Journal of Physics: Condensed Matter
- Discipline: Condensed matter physics
- Language: English
- Edited by: Peter A. Dowben

Publication details
- History: 1989-present
- Publisher: IOP Publishing (United Kingdom)
- Frequency: Weekly
- Open access: Hybrid
- Impact factor: 2.9 (2025)

Standard abbreviations
- ISO 4: J. Phys. Condens. Matter

Indexing
- CODEN: JCOMEL
- ISSN: 0953-8984 (print) 1361-648X (web)
- LCCN: 89655558
- OCLC no.: 34482386

Links
- Journal homepage;

= Journal of Physics: Condensed Matter =

Journal of Physics: Condensed Matter is a weekly peer-reviewed scientific journal established in 1989 and published by IOP Publishing. The journal covers all areas of condensed matter physics including soft matter and nanostructures. The editor-in-chief is Peter A. Dowben from the University of Nebraska-Lincoln.

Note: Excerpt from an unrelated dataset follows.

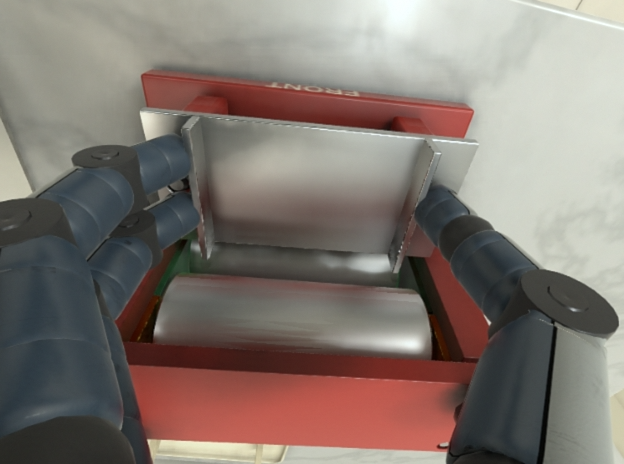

The journal was formed by the merger of Journal of Physics C: Solid State Physics and Journal of Physics F: Metal Physics in 1989.
== Abstracting and indexing ==
This journal is abstracted and indexed in:

- Aerospace and High Technology Database
- Chemical Abstracts
- Compendex
- Current Contents/Physical, Chemical & Earth Sciences
- Environmental Sciences & Pollution Management
- GeoRef
- Inspec
- International Nuclear Information System
- Materials Science Citation Index
- NASA Astrophysics Data System
- PASCAL
- Science Citation Index Expanded
- Scopus
- VINITI Database RAS

According to the Journal Citation Reports, the journal has a 2025 impact factor of 2.9.